Amazon deal with Legislature a ‘classic compromise’


The deal struck between the California Legislature and late Friday was a “classic compromise,” even though it would deprive the state treasury of an estimated $200 million in sorely needed revenue, according to Senate President Pro Tem Darrell Steinberg (D-Sacramento.)

The truce was reached after days of intense negotiations and will allow the giant Internet retailer to wait until at least September 2012 to collect sales taxes from its California customers. Although the state Senate and Assembly overwhelmingly approved the bill, it awaits the signature of Gov. Jerry Brown, who has not said which way he’s leaning.

State lawmakers earlier this year passed what some dubbed the “Amazon tax” requiring online retailers with subsidiaries in California to collect sales taxes from their Golden State customers. But instead of complying with that measure, which took effect July 1, Seattle-based Amazon chose to fight. It has spent millions on a signature-gathering effort to get the issue on the ballot next June, betting that California voters would overturn the current law.


The deal approved Friday would permit Amazon to delay collecting taxes until Sept. 15, 2012, unless Congress first passes legislation setting a national standard, something that Amazon has been pushing for. A federal law would end squabbling now occurring in dozens of states over whether and how to make online merchants follow the same rules as the big bricks-and-mortar chains.

The legislation “will allow us to continue to work with Congress and the states to obtain a federal resolution to the sales tax issue as soon as possible,” Paul Misener, Amazon vice president for global public policy, said in a statement.

In California, mom-and-pop stores as well as heavyweights such as Wal-Mart Stores Inc. and Target Corp. have long complained about what they view as unfair competition from Amazon and other online competitors. Out-of-state e-commerce businesses don’t charge sales taxes that can amount to as much as 10% in some areas of California.

Amazon contends that it is protected by a 1992 U.S. Supreme Court decision exempting companies without a physical presence in a state from having to collect sales taxes from customers there. But legal experts are split on what that means.

Amazon had sold goods in California through a number of third-party affiliates with facilities in the state, which lawmakers said put Amazon on the hook to collect the taxes.

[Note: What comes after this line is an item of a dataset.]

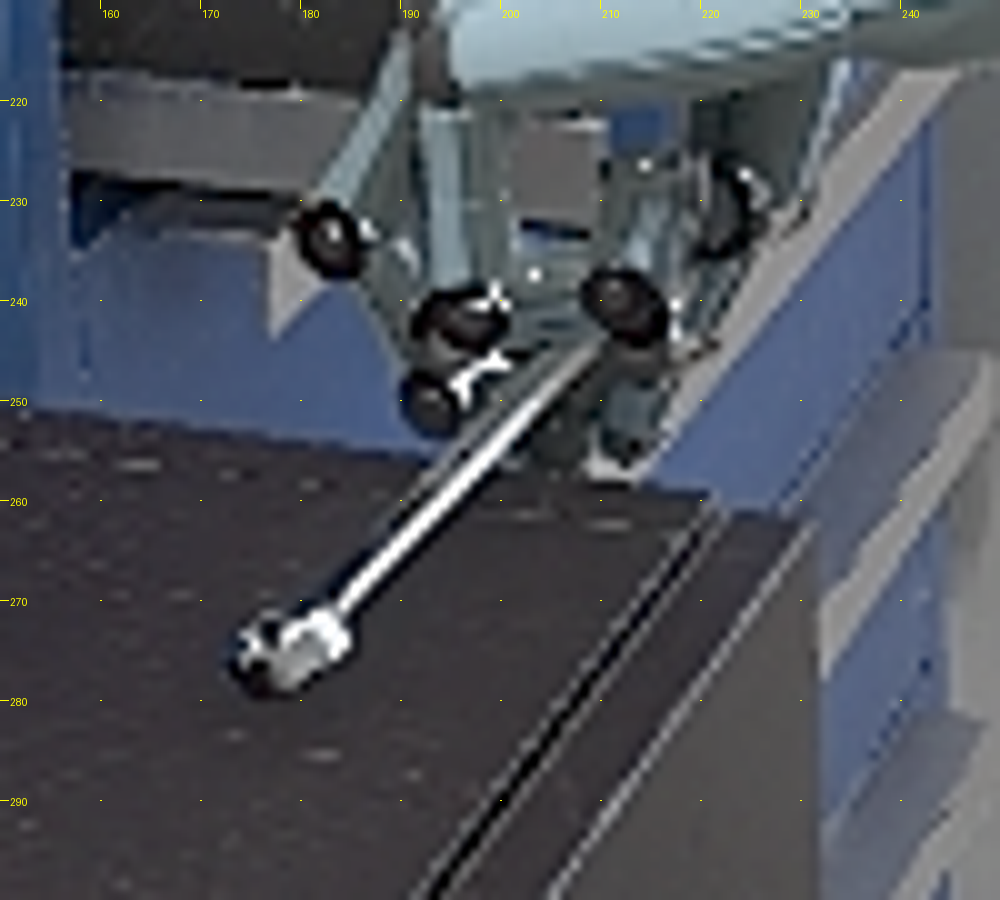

The company canceled those agreements before the original bill took effect.

But both bills also require Amazon to collect sales taxes because it controls companies that operate in California, such as a lab in Silicon Valley that does research and development on the Kindle e-reader and related products.

The compromise bill — AB 155 by Assemblyman Charles Calderon (D-Whittier) — will take effect immediately if Brown signs it and will supersede current state law.

If he doesn’t sign the bill and Amazon continues with its referendum push, its bricks-and-mortar rivals are poised to spend millions on negative advertising portraying the company as depriving the state of revenue and jobs. Still, it’s not clear which way Californians would vote on mandating online sales taxes given the struggling economy.

“Nobody wanted this referendum,” said Lenny Goldberg, executive director of the labor-oriented California Tax Reform Assn., who supports the compromise deal. “There’s a big downside risk for everyone with the referendum. Amazon gets hammered” with bad publicity, “and we could lose” the election.